In fields such as ethology, ecology, and evolution, Darwinian evolution has without doubt provided more than just a "fruitful heuristic." The study of sociality is just one area where evolutionary explanations (particularly kin selection) have been supported by experimental evidence, as recent high profile papers in Nature and Science have demonstrated.12

In answer to "Why do we invoke Darwin?" Even though tools are the forces that set off revolutions in science when there are no paradigms to be overthrown, the Darwinian concept of evolution has provided, without doubt, an enormous "heuristic." Why is there this intense effort to sequence not just the entire genome of humans, but also the genomes of many other species? Now, scientists all over the world can read the billions – nay trillions of nucleotides: This is the amazing recording of how evolution – the blind watchmaker – designed all living matter. Darwinian evolution is no longer a theory. It is a documented fact. Go and scrutinize the comparative genomes and after a few years of study tell me that this is not a tangible breakthrough.

An emerging field in biotechnology field stands to challenge Skell's assertion: the field of directed molecular evolution, also thought of as "Darwinian evolution in the test tube." Directed evolution aims at improving proteins (or nucleic acids), by mimicking the basic steps of the Darwinian evolution process: creating a genetic diversity, then selecting a subset of "adapted" genes. Over the last decade, a number of important proteins have been produced by directed evolution in academic labs and private companies: highly specific and affine antibodies against virtually any target, enzymes active at low temperature for laundry, thermostable enzymes for various industrial purposes, and others.

Philip Skell responds: My essay about Darwinism and modern experimental biology has stirred up a lively discussion, but the responses still provide no evidence that evolutionary theory is the cornerstone of experimental biology. Comparative physiology and comparative genomics have certainly been fruitful, but comparative biology originated before Darwin and owes nothing to his theory. Before the publication of The Origin of Species in 1859, comparative biology focused mainly on morphology, because physiology and biochemistry were in their infancy and genomics lay in the future; but the extension of a comparative approach to these sub-disciplines depended on the development of new methodologies and instruments, not on evolutionary theory and immersion in historical biology.

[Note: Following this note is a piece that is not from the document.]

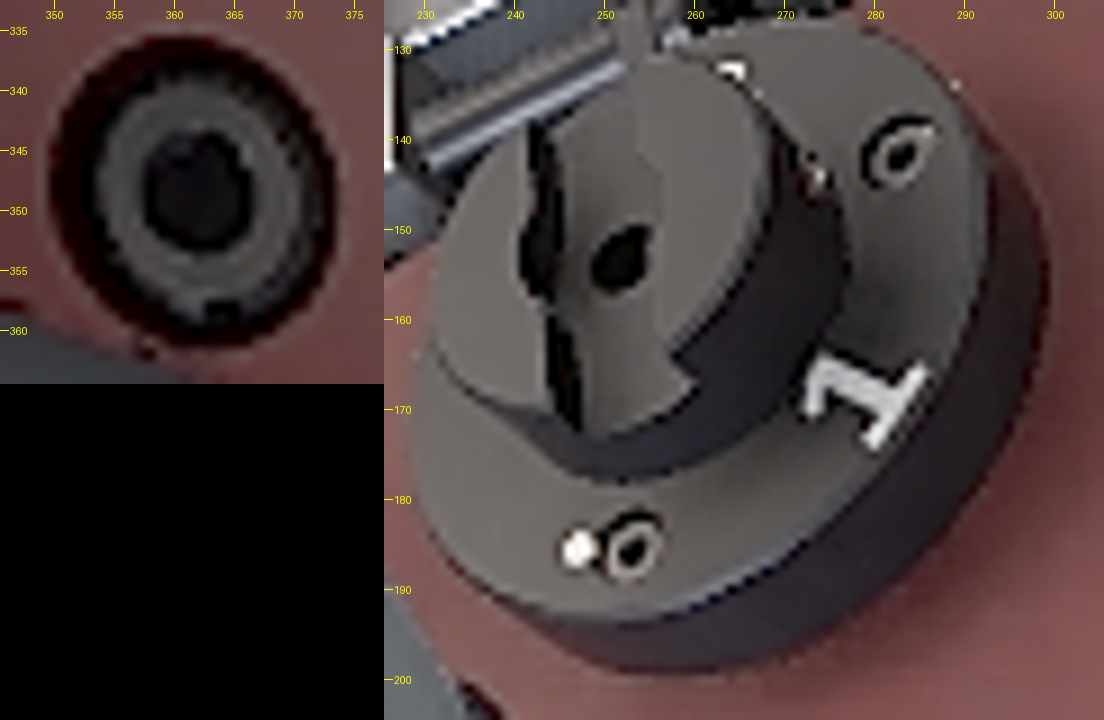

One letter mentions directed molecular evolution as a technique to discover antibodies, enzymes and drugs. Like comparative biology, this has certainly been fruitful, but it is not an application of Darwinian evolution – it is the modern molecular equivalent of classical breeding. Long before Darwin, breeders used artificial selection to develop improved strains of crops and livestock. Darwin extrapolated this in an attempt to explain the origin of new species, but he did not invent the process of artificial selection itself.

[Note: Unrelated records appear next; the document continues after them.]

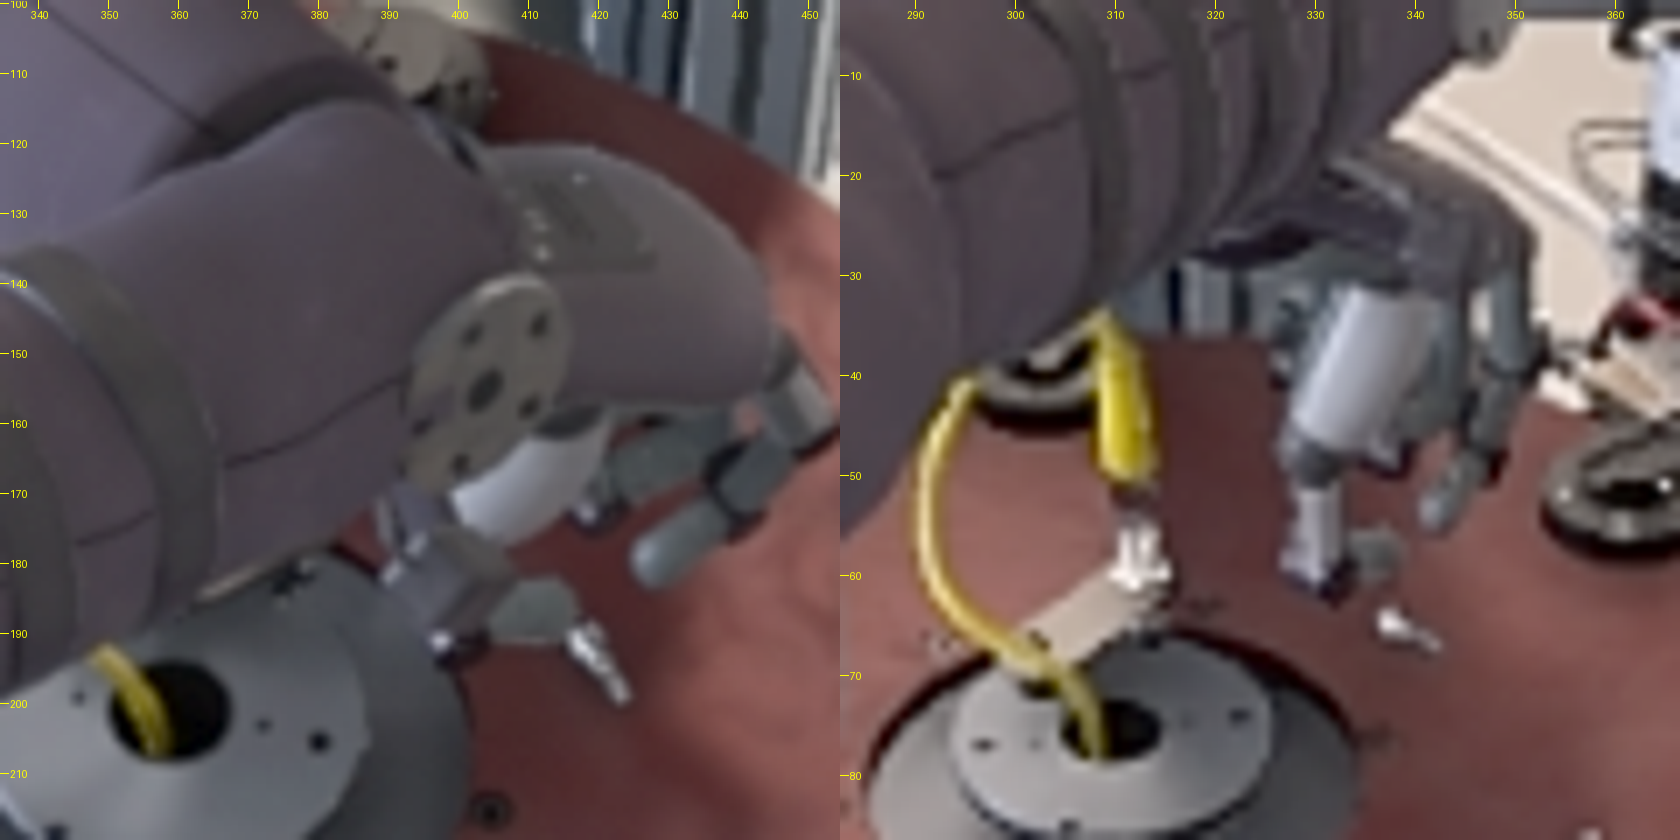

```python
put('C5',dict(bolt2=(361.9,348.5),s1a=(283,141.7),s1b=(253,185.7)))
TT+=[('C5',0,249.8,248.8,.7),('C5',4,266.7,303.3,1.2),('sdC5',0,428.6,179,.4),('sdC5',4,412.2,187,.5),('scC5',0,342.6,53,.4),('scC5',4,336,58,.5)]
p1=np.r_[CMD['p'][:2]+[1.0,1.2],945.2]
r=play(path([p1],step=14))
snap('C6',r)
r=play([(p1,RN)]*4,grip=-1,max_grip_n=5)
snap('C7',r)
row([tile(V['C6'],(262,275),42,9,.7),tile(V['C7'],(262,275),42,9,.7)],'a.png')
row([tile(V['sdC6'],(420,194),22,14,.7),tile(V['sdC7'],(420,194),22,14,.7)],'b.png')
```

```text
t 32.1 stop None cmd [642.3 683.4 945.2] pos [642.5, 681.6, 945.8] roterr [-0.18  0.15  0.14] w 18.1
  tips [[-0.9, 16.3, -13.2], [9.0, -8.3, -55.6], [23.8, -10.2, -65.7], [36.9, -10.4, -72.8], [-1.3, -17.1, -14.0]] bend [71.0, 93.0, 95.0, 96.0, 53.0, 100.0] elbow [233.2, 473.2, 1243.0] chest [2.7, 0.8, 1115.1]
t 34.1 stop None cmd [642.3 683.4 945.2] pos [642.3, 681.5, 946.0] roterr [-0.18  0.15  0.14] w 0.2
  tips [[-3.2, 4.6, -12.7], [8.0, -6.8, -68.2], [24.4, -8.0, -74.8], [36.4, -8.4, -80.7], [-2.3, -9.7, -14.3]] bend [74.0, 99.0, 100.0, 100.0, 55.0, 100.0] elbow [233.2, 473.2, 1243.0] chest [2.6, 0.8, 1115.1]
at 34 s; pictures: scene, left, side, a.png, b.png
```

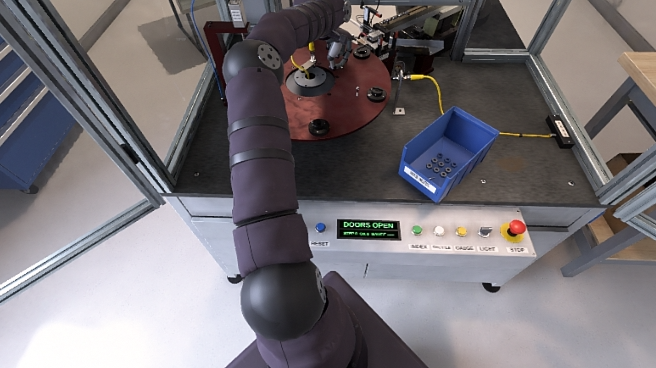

It is noteworthy that not one of these critics has detailed an example where Darwin's Grand Paradigm Theory guided researchers to their goals. In fact, most innovations are not guided by grand paradigms, but by far more modest, testable hypotheses. Recognizing this, neither medical schools nor pharmaceutical firms maintain divisions of evolutionary science. The fabulous advances in experimental biology over the past century have had a core dependence on the development of new methodologies and instruments, not by intensive immersion in historical biology and Darwin's theory, which attempted to historicize the meager documentation.

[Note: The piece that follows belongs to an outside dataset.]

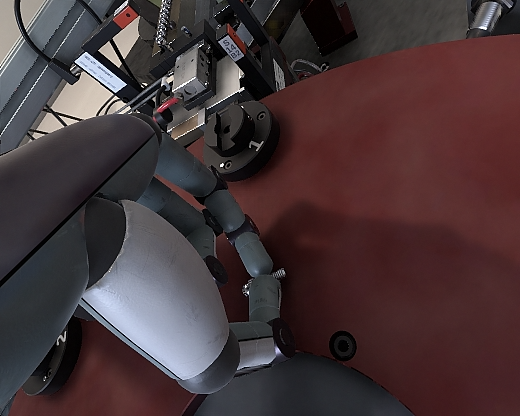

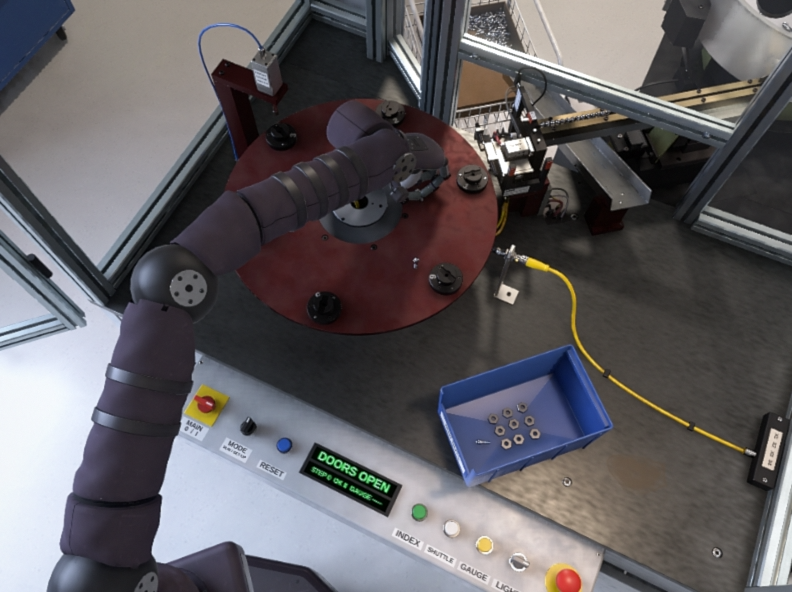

Evolution is not an observable characteristic of living organisms. What modern experimental biologists study are the mechanisms by which living organisms maintain their stability, without evolving. Organisms oscillate about a median state; and if they deviate significantly from that state, they die. It has been research on these mechanisms of stability, not research guided by Darwin's theory, which has produced the major fruits of modern biology and medicine. And so I ask again: Why do we invoke Darwin?